Frederick Douglass after his escape from slavery wrote three terrific autobiographies, including My Bondage and My Freedom (1855), which since 2010 has been reprinted at least eight times by various publishers. Far less known is the escape from Georgia to Boston of enslaved Ellen and William Craft in 1848: She could pass for white and disguised herself as a wealthy disabled man traveling with “his” slave. Ilyon Woo brings the story to life in Master Slave Husband Wife (Simon and Schuster, 2023).

Douglass was the paramount Black leader from the 1850s through the 1880s, as Martin Luther King Jr. was in the 1950s and 1960s. Jonathan Eig’s King: A Life (Farrar, Straus and Giroux, 2023) tells well the story of “the complicated King, the flawed King, the human King, the radical King.” Eig takes into account recently released FBI documents, audiotapes recorded by Coretta King, White House telephone recordings, and other materials unavailable to King’s earlier biographers.
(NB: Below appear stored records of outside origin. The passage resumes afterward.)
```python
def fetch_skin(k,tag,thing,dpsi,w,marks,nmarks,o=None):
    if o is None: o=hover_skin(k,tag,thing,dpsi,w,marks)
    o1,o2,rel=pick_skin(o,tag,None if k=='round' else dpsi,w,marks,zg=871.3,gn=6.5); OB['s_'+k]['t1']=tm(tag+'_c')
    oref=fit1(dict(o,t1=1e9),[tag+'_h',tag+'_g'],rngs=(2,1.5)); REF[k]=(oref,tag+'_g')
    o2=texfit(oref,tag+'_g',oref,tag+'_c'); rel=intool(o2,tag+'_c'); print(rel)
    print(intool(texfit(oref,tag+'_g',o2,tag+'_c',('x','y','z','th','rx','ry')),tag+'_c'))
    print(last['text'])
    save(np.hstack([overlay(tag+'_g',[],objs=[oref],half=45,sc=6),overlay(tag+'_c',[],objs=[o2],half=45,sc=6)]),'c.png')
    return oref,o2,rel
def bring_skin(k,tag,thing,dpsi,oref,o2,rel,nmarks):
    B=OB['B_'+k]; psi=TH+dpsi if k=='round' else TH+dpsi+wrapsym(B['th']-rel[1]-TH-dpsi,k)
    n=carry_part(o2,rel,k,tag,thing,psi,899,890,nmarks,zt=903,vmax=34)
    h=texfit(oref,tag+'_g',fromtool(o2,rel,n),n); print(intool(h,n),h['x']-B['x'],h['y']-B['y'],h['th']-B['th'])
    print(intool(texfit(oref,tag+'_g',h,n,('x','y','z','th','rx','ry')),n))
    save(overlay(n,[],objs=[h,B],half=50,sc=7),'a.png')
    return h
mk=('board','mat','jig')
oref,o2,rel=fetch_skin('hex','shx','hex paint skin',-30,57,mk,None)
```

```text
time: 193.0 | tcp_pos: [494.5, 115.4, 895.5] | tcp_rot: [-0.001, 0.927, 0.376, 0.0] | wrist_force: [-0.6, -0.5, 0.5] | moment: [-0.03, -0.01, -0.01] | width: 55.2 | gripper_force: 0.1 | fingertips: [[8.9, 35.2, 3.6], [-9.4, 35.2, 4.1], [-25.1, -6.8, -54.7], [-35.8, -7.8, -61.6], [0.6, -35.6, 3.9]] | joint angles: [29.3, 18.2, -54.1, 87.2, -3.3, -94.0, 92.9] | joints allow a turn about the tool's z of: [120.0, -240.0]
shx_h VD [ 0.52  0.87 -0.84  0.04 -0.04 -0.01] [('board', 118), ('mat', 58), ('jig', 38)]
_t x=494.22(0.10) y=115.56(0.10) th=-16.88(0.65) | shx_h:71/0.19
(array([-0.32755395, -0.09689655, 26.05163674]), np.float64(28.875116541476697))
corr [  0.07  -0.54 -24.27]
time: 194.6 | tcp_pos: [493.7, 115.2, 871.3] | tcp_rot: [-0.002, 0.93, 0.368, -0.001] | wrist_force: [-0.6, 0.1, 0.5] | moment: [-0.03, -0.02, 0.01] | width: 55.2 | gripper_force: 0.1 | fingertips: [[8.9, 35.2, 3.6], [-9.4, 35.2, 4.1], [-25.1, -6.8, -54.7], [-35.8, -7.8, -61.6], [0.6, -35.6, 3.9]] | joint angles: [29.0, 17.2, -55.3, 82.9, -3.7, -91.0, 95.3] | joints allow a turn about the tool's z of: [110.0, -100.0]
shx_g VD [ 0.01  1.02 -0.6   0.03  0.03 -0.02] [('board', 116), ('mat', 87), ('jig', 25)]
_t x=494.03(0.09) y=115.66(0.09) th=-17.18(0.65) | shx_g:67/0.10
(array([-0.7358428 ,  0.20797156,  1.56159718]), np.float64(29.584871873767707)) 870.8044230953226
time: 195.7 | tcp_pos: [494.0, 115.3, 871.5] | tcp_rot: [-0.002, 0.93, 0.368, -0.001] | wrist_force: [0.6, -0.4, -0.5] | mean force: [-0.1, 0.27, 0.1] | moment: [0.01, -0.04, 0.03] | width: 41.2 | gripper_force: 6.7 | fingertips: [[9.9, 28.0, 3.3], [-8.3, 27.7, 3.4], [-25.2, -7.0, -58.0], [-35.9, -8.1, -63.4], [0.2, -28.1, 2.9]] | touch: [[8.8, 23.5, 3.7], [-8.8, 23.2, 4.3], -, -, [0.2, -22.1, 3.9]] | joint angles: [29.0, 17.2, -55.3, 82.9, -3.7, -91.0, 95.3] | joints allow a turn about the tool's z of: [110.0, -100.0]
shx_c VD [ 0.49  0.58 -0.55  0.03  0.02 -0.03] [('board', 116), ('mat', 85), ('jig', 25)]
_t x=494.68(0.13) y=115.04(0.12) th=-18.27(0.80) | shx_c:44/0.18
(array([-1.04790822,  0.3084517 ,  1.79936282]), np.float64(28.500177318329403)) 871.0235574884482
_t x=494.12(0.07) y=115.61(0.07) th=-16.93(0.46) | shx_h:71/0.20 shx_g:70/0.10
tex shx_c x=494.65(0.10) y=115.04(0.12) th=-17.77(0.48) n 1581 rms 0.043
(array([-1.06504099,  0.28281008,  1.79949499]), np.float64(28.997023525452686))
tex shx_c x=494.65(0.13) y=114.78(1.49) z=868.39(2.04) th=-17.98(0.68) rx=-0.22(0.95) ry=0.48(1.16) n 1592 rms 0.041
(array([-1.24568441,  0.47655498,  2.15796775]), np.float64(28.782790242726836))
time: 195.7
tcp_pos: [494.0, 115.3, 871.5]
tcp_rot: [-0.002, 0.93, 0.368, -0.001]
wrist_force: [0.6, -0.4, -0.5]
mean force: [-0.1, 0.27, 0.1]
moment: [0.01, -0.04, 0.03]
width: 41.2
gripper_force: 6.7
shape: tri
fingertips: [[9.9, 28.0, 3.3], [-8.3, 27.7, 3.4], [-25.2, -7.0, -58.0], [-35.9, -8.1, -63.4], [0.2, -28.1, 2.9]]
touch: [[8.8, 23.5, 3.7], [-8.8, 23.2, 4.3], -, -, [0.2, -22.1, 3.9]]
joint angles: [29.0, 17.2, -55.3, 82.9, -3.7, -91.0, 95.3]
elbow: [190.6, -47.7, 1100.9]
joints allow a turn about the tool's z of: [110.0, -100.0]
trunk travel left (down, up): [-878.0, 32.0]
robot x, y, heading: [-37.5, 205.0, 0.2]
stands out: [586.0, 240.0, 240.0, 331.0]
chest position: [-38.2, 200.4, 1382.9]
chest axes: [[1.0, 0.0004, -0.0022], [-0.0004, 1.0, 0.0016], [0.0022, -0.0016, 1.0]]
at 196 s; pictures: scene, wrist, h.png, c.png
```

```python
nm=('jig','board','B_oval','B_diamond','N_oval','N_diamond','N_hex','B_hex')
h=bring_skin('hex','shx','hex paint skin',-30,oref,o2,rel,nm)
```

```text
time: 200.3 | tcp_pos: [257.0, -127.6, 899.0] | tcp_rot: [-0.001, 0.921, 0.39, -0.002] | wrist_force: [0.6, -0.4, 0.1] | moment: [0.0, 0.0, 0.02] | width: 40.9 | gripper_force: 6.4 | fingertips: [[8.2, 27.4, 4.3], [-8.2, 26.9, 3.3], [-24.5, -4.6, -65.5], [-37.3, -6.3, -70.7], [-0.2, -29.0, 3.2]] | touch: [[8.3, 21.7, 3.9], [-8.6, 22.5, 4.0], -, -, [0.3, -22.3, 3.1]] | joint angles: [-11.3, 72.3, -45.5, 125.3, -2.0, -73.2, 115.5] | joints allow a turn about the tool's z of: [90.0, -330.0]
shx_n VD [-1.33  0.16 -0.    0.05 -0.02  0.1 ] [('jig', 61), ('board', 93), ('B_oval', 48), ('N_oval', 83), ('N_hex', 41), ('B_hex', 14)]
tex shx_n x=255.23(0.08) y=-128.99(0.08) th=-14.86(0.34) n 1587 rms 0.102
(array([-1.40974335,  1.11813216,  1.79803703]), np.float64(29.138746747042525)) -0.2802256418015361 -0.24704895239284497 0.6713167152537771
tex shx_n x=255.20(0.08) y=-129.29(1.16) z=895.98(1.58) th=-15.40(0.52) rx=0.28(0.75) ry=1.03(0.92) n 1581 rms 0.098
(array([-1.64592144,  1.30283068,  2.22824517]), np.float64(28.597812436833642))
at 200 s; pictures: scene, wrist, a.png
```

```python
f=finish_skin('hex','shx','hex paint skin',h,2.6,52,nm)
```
King was the valedictorian at Crozer Theological Seminary in Pennsylvania, where he received A’s in philosophy but a C in public speaking. A lecture on Gandhi and an excellent book by Reinhold Niebuhr, Moral Man and Immoral Society, helped him understand how an oppressed minority group could make progress through nonviolence. Jackie Robinson’s courage in integrating major league baseball impressed King: Eig writes, “If any Black public figure in America embodied the principles of Gandhi, it was the Dodgers’ second baseman, a proud, hypercompetitive athlete who had vowed to endure the racial insults of white fans and opposing ballplayers.”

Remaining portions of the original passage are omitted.